Recensioni / La tradizione filosofica italiana. Quattro paradigmi interpretativi

Se la filosofia sia geograficamente connotata è un problema annoso che inevitabilmente si intreccia con complesse questioni storiografiche. Collocare il pensiero nello spazio significa conferirgli una dimensione temporale. Tutta la faccenda non è affatto pacifica, perché a essere messa in discussione potrebbe essere la pretesa oggettività e universalità del pensiero, poiché da questo punto di vista non vi sarebbe il Pensiero, bensì solo dei pensatori situati in un luogo e in un’epoca specifici. Quanti salti mortali si siano poi fatti per salvare capra e cavoli (ossia la storicità della persona in carne e ossa da un parte, e dall’altra l’assolutezza della filosofia) è davvero oggetto della storia della filosofia da manuale, inteso nel duplice senso per cui è come la si dovrebbe fare e che di fatto coincide con la manualistica didattica.

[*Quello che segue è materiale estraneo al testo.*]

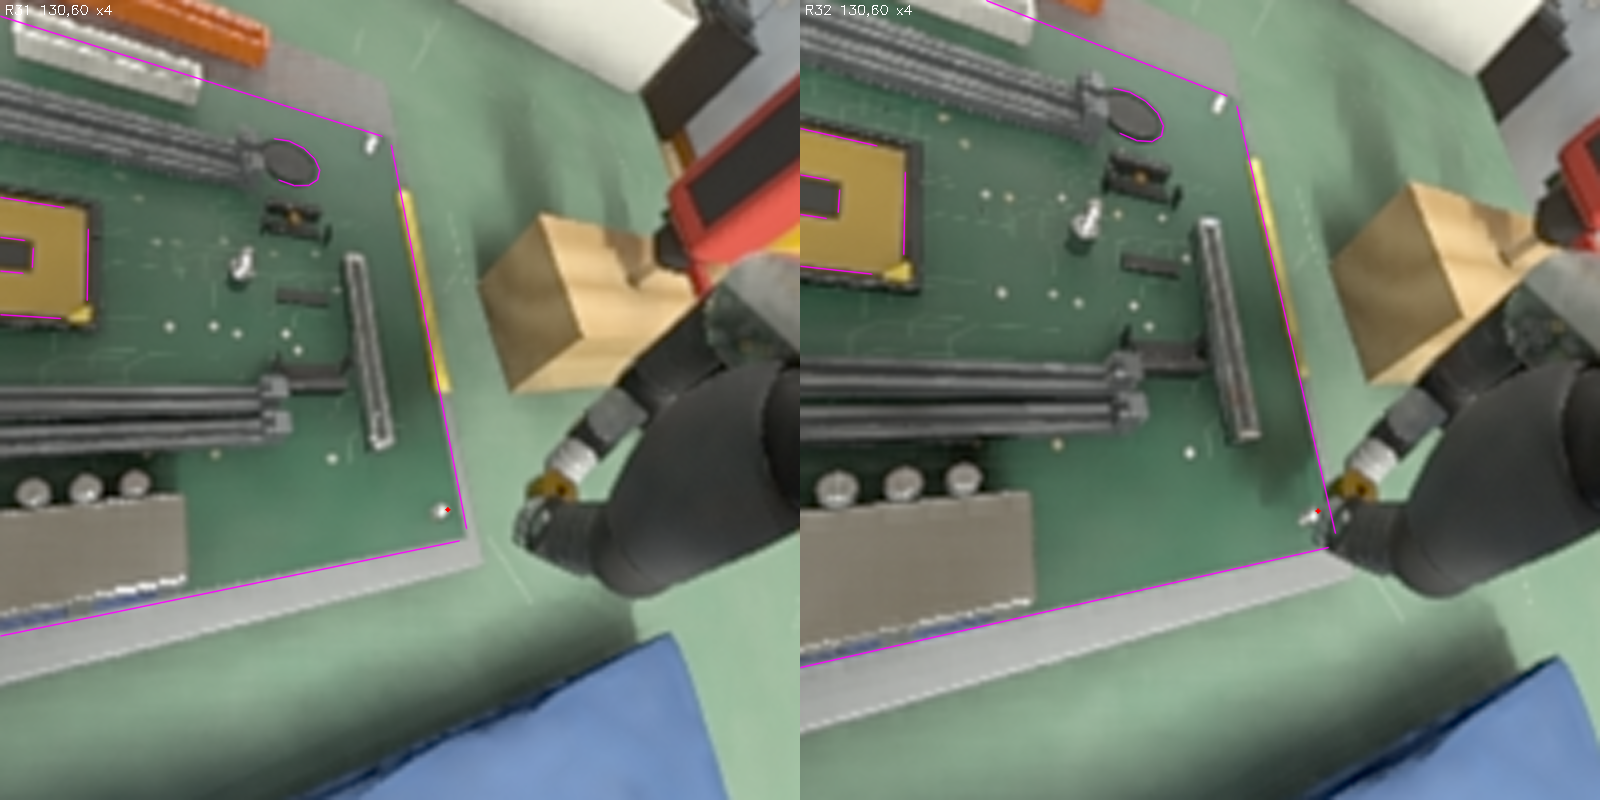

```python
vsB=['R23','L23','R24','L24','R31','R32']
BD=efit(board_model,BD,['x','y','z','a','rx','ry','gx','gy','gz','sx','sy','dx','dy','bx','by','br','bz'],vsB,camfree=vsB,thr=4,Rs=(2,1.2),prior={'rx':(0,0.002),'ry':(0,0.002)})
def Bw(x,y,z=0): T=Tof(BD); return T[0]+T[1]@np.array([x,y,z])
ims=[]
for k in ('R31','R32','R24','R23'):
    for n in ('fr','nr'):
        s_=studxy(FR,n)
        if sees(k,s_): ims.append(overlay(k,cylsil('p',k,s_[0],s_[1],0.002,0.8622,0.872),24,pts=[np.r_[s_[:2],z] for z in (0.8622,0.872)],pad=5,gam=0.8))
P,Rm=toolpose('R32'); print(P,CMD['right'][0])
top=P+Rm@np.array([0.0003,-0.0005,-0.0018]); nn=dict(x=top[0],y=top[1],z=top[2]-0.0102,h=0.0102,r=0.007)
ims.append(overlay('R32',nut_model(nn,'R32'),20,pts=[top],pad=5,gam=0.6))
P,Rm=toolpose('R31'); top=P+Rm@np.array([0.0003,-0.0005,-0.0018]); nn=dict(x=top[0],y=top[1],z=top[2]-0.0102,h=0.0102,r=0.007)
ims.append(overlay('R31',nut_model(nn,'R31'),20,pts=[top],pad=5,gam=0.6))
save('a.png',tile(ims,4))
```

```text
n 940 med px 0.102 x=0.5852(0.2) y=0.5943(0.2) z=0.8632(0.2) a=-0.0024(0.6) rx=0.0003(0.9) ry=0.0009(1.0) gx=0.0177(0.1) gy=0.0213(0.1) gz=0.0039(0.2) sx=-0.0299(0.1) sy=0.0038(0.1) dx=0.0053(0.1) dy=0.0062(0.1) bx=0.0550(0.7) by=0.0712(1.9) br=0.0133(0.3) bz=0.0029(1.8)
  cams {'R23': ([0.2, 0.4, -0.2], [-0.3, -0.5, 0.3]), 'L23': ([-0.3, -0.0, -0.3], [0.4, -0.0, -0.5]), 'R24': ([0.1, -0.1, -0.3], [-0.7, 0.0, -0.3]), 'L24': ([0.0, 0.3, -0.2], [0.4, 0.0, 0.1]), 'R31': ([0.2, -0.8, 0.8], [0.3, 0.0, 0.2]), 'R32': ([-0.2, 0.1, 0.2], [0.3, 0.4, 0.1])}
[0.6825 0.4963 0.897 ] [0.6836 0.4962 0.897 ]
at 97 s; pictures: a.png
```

Corrado Claverini affronta di petto il nodo problematico già visibile in filigrana nel titolo del suo libro: La tradizione filosofica italiana. In particolar modo, nel primo capitolo che tratta delle “questioni preliminari” e poi nella conclusione vengono discusse le questioni fondamentali, ossia il rapporto tra filosofia e storia, il pericolo del nazionalismo e il rapporto tra stato, nazione e territorio.

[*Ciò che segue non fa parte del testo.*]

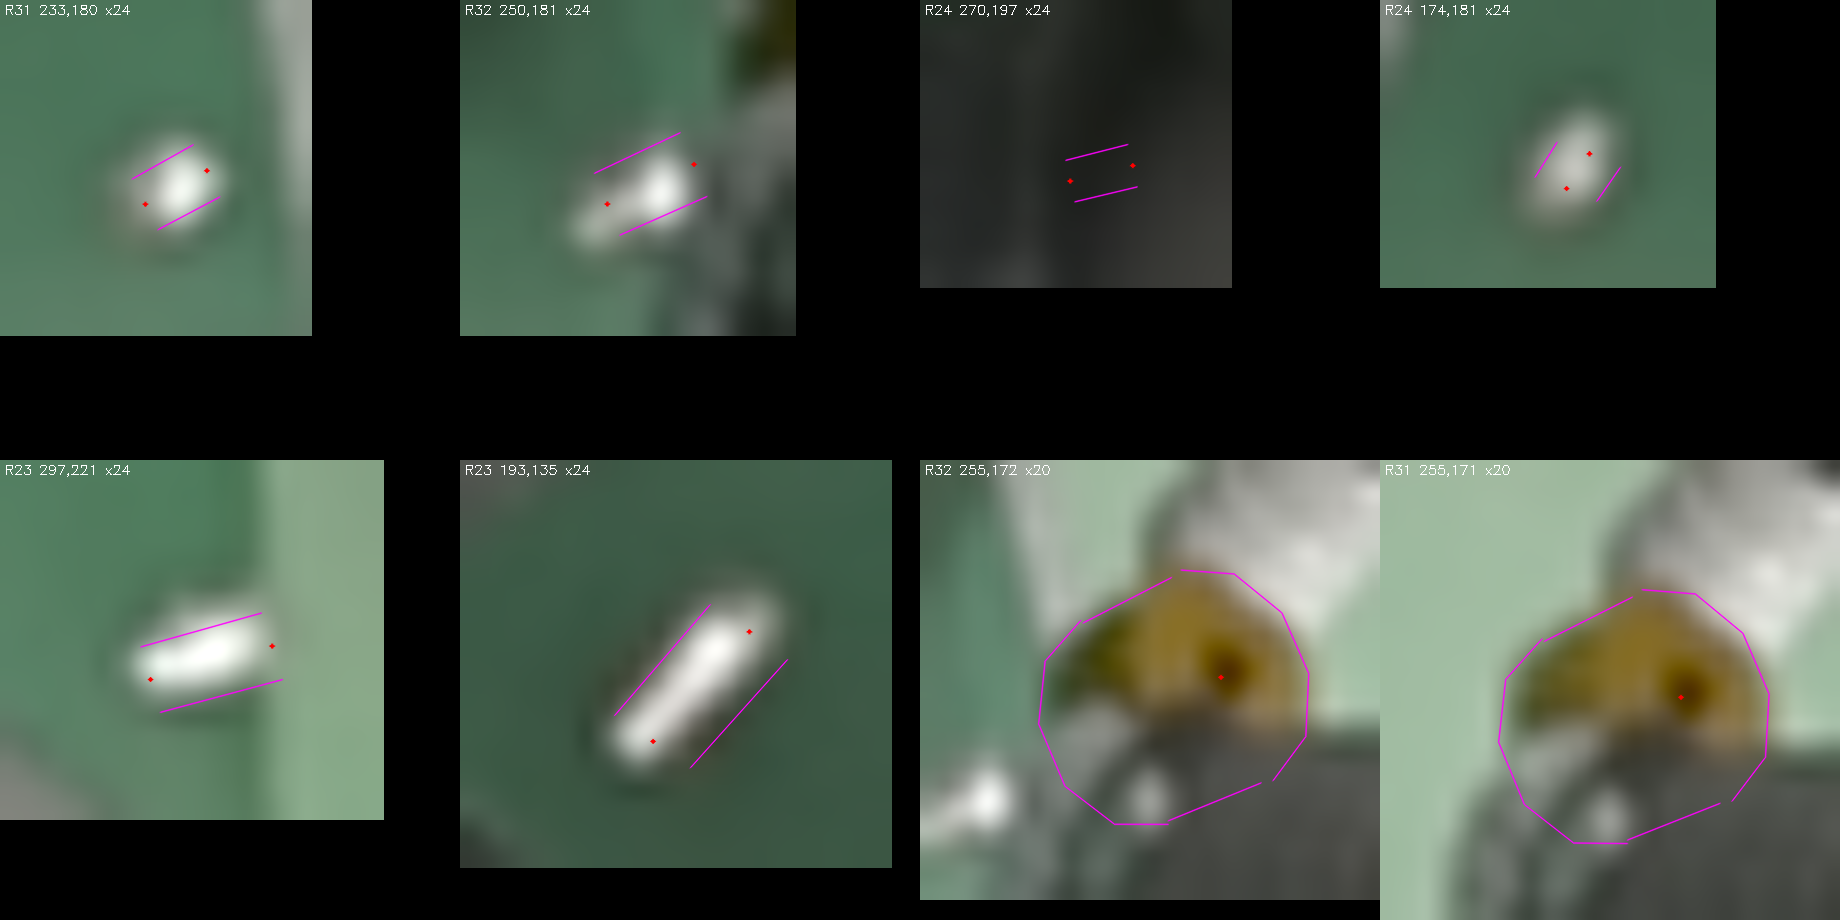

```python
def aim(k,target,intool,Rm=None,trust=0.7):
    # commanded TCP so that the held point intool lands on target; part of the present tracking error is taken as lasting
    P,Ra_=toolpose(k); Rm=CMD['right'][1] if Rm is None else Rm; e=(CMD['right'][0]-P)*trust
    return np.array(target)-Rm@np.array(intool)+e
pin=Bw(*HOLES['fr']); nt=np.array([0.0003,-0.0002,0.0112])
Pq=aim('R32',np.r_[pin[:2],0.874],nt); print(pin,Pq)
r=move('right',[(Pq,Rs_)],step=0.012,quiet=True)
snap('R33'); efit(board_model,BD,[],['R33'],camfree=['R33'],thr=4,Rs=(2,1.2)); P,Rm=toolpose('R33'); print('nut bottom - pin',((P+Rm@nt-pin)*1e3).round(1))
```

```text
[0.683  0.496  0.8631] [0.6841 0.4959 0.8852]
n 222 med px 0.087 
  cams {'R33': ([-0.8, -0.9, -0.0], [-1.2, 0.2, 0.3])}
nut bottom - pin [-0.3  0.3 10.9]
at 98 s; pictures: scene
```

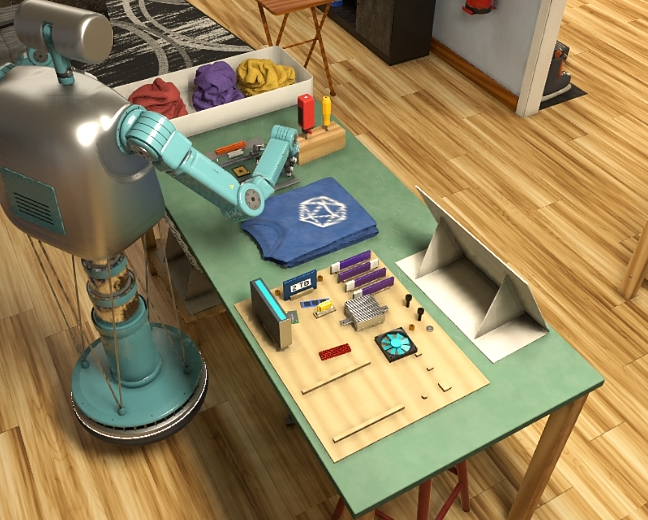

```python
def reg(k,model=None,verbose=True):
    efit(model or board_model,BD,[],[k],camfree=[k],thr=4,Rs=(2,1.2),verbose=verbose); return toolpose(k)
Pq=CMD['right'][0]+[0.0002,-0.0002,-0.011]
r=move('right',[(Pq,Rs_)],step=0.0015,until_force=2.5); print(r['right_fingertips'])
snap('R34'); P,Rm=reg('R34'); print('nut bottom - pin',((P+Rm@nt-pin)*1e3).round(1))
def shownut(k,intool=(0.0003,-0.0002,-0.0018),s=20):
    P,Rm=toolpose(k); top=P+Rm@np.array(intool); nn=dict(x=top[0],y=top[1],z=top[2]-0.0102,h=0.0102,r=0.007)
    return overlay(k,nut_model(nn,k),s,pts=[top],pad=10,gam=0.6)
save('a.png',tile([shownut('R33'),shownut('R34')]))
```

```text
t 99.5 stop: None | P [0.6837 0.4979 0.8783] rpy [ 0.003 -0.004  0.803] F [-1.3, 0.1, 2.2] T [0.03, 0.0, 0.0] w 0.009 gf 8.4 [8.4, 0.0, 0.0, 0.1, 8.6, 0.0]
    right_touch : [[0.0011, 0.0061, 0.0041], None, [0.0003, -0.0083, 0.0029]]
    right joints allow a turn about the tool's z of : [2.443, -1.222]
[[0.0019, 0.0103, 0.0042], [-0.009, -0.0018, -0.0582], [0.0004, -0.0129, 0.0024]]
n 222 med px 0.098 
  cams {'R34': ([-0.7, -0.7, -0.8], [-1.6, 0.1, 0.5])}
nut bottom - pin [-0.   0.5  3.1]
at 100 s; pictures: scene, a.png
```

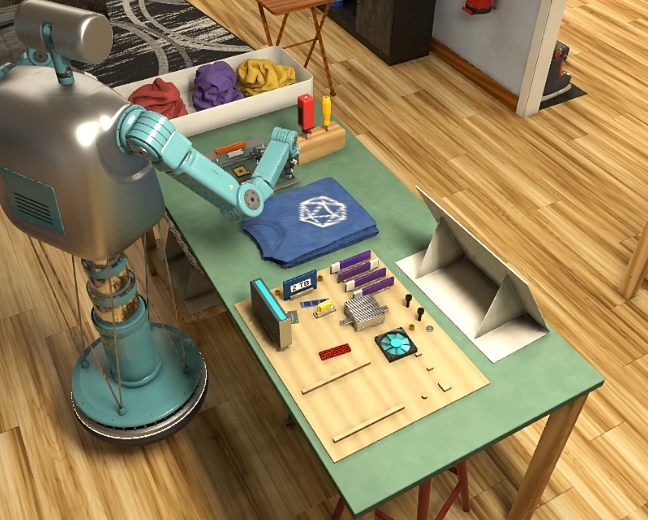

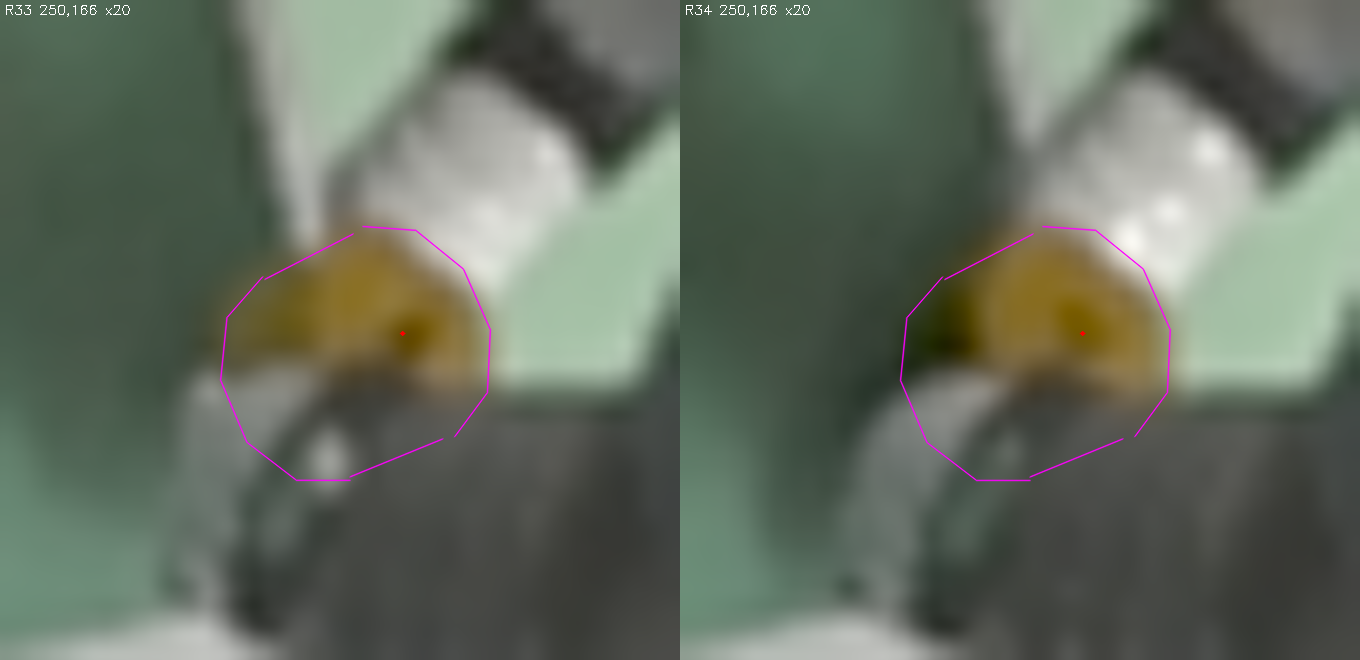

Il titolo del libro, appunto, ci dice già molto: la tradizione è tale in quanto si richiama a una storia comune (o che tende ad accomunarsi, almeno nel richiamo a un passato condiviso), mentre esplicitare che si tratta di una filosofia italiana la colloca spazialmente, forse ancora prima che culturalmente, in un territorio.

Uno dei pregi indiscutibili di Claverini è quello di voler sgombrare il campo sin da subito dagli equivoci del nazionalismo, e non è davvero poco in quest’epoca di rigurgiti neofascisti.

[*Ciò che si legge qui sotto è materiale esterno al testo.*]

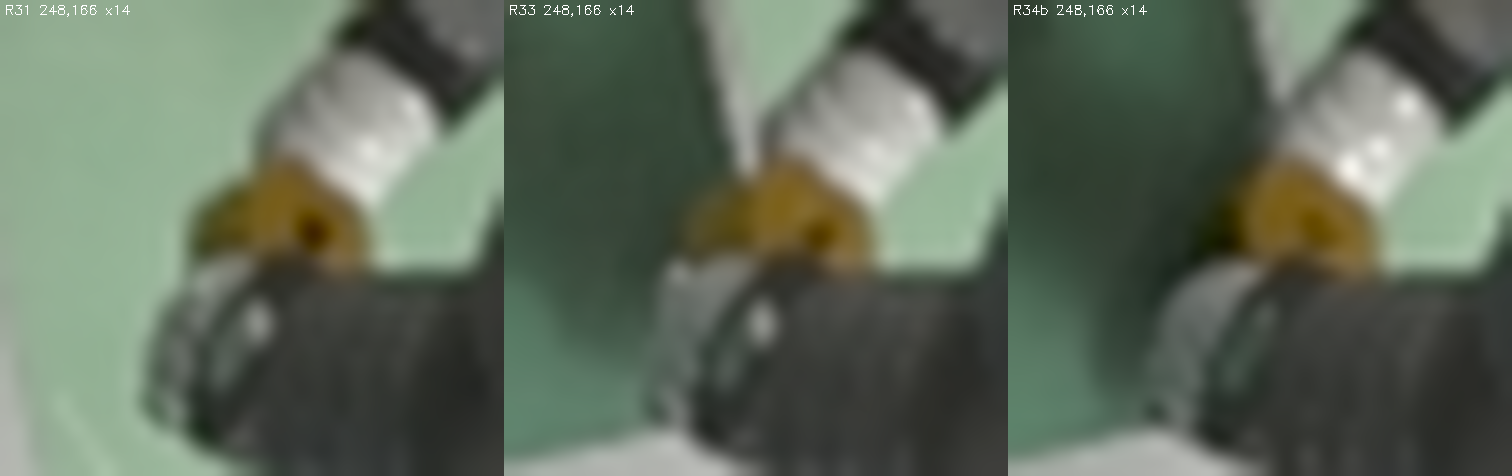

I quattro paradigmi interpretativi indagati, a cui fa riferimento il sottotitolo, utili a tracciare una storiografia della tradizione filosofica italiana, sono nell’ordine quelli di Bertrando Spaventa (il primo a parlare di una vera e propria filosofia italiana e di “circolazione europea del pensiero italiano”, per cui anzi i pensatori italiani anticipano i maggiori pensatori europei), di Giovanni Gentile (per il quale, com’è noto, vi è un progressivo inveramento del pensiero, che attraverso Hegel culmina nell’attualismo pomposo e retorico dalla prosa gentiliana; ma del resto dall’insopportabile retorica fascista, una volta che vi si rimane invischiati, è quasi impossibile tirarsene fuori), di Eugenio Garin (che critica la visione più teoretica che storiografica di Spaventa e Gentile e nel quale troviamo «un’attenzione particolare per i “piccoli problemi” – filosofici, morali, politici, civili – che sorgono dalla concreta situazione storica in cui i pensatori di volta in volta sono immersi», pag. 98) e infine Roberto Esposito, fautore di un nuovo paradigma interpretativo, nel quale si muove gran parte del movimento filosofico italiano contemporaneo, ossia l’Italian Thought che si richiama al successo internazionale di alcuni pensatori, quali Agamben o Negri, e alla loro ricezione negli Stati Uniti.

Il quadro generale che ne viene fuori è variegato e tutt’altro che definito. In particolar modo, Claverini è molto puntuale e aggiornato sugli ultimi sviluppi storiografici e sul dibattito circa il cosiddetto Italian Thought. Tale espressione è stata spesso oggetto di contestazioni, dovute in gran parte all’assunzione di un’espressione inglese (nei fatti statunitense) per designare una tradizione italiana. Immaginatevi se negli Stati Uniti si possa mai fare ricorso a un’espressione in italiano per indicare una loro corrente di pensiero. Ma del resto, a volere essere cinici, è così che funziona la dominazione culturale: pure nella presunta specificità di una corrente di pensiero, invero accomunata solo dal fatto che si usa la lingua italiana per esprimersi, si fa ricorso a una definizione presa a prestito da un’altra lingua e per imitazione della German Philosophy e della French Theory.

Claverini molto probabilmente non sarà d’accordo col mio giudizio, ma questo mi sembra provincialismo, tipico di chi si sente alla periferia dell’impero.

Forse alla fine dei conti, aveva ragione Benedetto Croce, citato da Claverini stesso, che in funzione anti gentiliana con un notevole motto di spirito aveva sentenziato: «Io non provo nessun entusiasmo per la “filosofia nazionale”, e pei raccomandati “ricollegamenti” allo Spaventa e, magari, al Gioberti e al Rosmini. Anche di questi scrittori, com’è naturale, fo molta stima; ma il tempio filosofico è immensamente più largo di quello dedicato a questi santi: è il Pantheon, e non una chiesa di Sant’Ambrogio o di San Gennaro» (citato a pag. 58).

Resta che questo libro è un ottimo strumento (accademico, certo, ma non vedo dove altro possa trovare ricetto la storia della storiografia) per avere il polso degli ultimi cento anni e passa di riflessione non soltanto sull’esistenza di una specifica filosofia italiana, ma anche sulla sua eventuale funzione in un’ottica europea (Claverini giustamente parla nelle ultime pagine di montante euroscetticismo) e ancor più in una visione cosmopolita, per cui, chiude l’autore, «si tratta di salvaguardare le identità e le culture nazionali non a scapito del cosmopolitismo, ma in nome della sua vera natura, a distanza di sicurezza da ogni forma di identitarismo e di nazionalismo» (pag. 133). Tanto più, in questa situazione, aggiungerei che non sentivamo assolutamente il bisogno delle uscite cialtronesche dei vari Agamben e Cacciari. Con buona pace dell’Italian Thought.